La ministre des Solidarités manie un double langage : d’un côté, elle explique que « les parents ne peuvent pas être les oubliés de nos politiques publiques. Nous avons besoin d’eux, nous devons faire avec eux ». Et de l’autre elle annonce « des travaux d’intérêt général pour les parents défaillants, le paiement d’une contribution financière pour les parents d’enfants coupables de dégradations auprès d’une association de victimes et une amende pour les parents ne se présentant pas aux audiences qui concernent leurs enfants ». Dans son viseur, les pères absents qui laissent les femmes assumer seules l’éducation de leurs enfants.

Aider et punir « en même temps »

Faut-il rappeler qu’une famille sur quatre est une famille monoparentale ? C’est-à-dire constituée d’un parent ou d’une personne qui assume seul la charge d’au moins un enfant privé de l’aide d’un ou de ses deux parents. 25% de ces familles doivent, si l’on comprend cette politique publique (qui n’en est pas une), sont tout autant concernées par l’aide que par les sanctions.

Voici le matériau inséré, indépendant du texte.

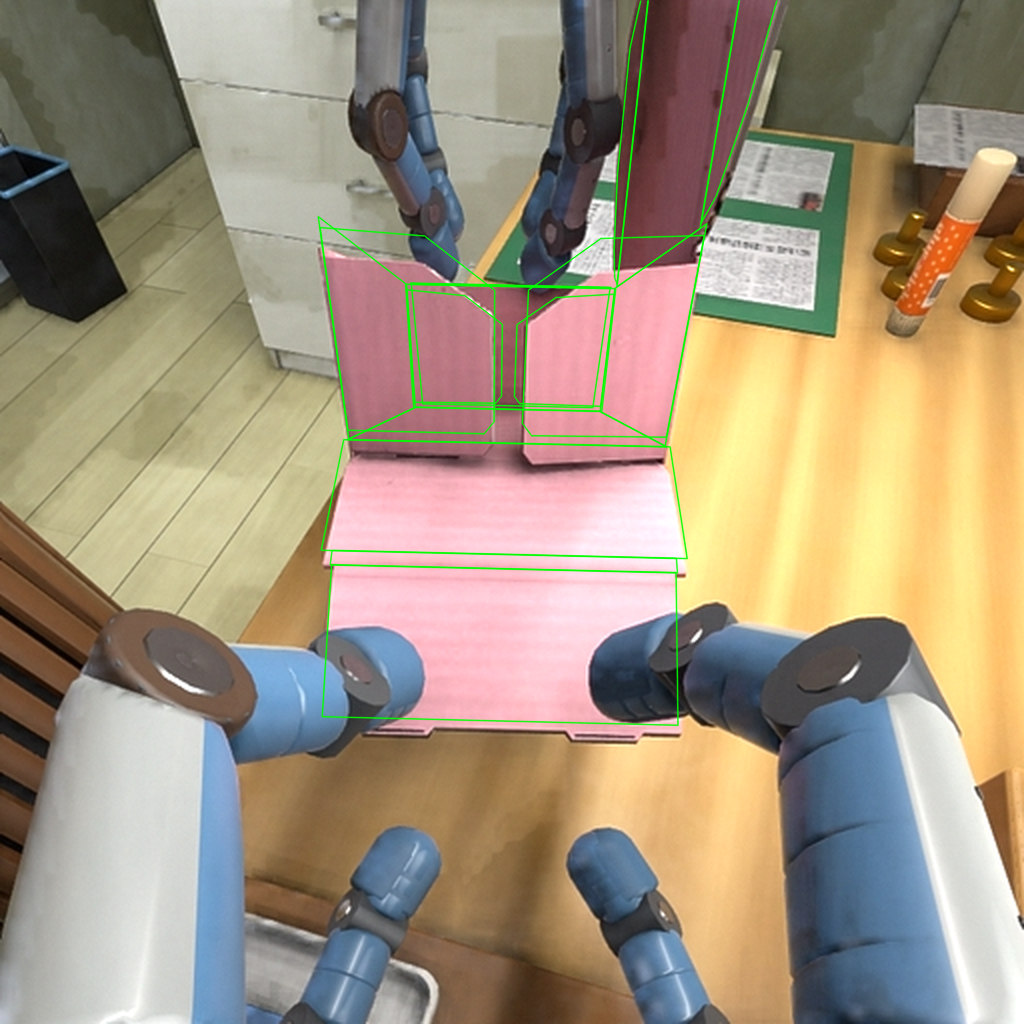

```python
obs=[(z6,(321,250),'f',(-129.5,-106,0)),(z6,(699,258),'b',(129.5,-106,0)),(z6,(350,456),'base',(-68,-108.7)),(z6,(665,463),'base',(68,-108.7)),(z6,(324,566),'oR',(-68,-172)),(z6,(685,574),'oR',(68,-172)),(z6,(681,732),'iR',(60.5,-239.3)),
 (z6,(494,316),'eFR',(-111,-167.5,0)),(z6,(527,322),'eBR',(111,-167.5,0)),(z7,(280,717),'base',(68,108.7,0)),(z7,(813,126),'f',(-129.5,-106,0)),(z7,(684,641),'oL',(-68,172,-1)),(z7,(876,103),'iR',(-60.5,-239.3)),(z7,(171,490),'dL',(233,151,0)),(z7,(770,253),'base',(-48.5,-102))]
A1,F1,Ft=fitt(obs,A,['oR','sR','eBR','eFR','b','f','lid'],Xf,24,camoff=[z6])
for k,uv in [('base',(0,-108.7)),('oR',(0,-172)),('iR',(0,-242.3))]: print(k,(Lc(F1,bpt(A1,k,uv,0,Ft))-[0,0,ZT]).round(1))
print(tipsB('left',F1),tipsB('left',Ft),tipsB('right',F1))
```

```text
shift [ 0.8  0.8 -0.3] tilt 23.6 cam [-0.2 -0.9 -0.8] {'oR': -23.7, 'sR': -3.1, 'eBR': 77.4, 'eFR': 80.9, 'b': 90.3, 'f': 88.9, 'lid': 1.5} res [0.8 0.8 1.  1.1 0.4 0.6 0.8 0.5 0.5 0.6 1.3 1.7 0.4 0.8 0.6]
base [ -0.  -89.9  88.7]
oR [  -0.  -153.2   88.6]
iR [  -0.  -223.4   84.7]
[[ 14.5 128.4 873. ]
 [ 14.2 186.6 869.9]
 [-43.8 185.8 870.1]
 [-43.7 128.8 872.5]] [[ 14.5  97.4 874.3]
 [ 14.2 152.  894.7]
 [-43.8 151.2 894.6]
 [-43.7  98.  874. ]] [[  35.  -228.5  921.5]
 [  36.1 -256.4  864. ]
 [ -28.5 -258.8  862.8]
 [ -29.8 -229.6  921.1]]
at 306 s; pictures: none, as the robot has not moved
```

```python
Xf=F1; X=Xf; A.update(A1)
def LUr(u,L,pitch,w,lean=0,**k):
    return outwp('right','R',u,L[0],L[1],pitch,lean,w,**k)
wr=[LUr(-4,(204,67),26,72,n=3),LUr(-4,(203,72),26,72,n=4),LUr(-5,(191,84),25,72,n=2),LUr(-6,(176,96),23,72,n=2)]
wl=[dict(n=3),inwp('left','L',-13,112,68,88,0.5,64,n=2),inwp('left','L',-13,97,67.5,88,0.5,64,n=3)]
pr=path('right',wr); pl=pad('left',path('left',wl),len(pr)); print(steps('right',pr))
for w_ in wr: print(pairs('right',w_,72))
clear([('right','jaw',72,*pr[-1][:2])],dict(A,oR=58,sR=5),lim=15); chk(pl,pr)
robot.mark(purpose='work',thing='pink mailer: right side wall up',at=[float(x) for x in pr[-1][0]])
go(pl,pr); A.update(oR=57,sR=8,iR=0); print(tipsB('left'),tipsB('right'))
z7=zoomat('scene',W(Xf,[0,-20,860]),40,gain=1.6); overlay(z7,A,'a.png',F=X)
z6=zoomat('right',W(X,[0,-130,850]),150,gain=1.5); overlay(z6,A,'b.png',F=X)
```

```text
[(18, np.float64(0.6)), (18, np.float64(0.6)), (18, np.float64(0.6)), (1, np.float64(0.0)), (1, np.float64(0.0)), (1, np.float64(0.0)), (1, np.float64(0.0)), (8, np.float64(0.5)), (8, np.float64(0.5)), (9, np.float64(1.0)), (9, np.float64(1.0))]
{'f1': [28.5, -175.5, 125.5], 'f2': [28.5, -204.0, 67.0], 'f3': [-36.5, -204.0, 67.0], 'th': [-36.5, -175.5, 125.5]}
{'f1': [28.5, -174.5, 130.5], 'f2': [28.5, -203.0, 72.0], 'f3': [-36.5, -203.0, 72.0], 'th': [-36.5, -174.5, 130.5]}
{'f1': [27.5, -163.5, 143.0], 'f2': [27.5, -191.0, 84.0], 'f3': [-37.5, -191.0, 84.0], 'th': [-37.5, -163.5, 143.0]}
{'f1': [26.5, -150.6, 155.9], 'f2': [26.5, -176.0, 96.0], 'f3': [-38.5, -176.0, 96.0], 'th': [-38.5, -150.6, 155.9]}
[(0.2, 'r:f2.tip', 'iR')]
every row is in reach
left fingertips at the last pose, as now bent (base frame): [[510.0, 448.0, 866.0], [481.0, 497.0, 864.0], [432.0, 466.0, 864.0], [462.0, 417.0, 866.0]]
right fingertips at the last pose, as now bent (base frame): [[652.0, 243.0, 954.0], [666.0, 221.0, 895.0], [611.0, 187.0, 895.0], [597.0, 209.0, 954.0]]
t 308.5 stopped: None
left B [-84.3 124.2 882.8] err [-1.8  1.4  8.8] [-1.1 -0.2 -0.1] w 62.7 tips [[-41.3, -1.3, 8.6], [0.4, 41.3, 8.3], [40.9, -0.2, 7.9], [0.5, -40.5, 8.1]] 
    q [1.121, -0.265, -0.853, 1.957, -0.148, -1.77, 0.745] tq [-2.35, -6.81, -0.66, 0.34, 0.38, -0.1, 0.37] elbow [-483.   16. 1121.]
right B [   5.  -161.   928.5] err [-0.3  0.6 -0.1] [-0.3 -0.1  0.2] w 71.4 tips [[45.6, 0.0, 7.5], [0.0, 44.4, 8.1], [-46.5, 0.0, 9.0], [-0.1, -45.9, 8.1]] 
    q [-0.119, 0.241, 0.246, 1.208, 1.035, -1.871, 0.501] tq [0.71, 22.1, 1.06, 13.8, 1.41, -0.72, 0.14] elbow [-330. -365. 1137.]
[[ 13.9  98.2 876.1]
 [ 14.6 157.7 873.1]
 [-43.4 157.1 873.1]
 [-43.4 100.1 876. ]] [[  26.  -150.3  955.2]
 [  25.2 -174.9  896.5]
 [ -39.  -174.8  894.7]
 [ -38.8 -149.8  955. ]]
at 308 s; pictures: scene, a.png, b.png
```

Ce « en même temps » est assez surprenant. Comment s’appuyer sur des parents lorsque ceux-ci sont pointés du doigt, blâmés  et sanctionnés alors qu’ils rencontrent des difficultés éducatives ? À quoi va servir la commission nationale sur la parentalité coprésidée par le pédopsychiatre Serge Hefez et la spécialiste de la jeunesse Hélène Roques alors que la ministre indique s’engager dans un tour de France sur ce sujet, sans attendre les résultats et préconisations de la commission ?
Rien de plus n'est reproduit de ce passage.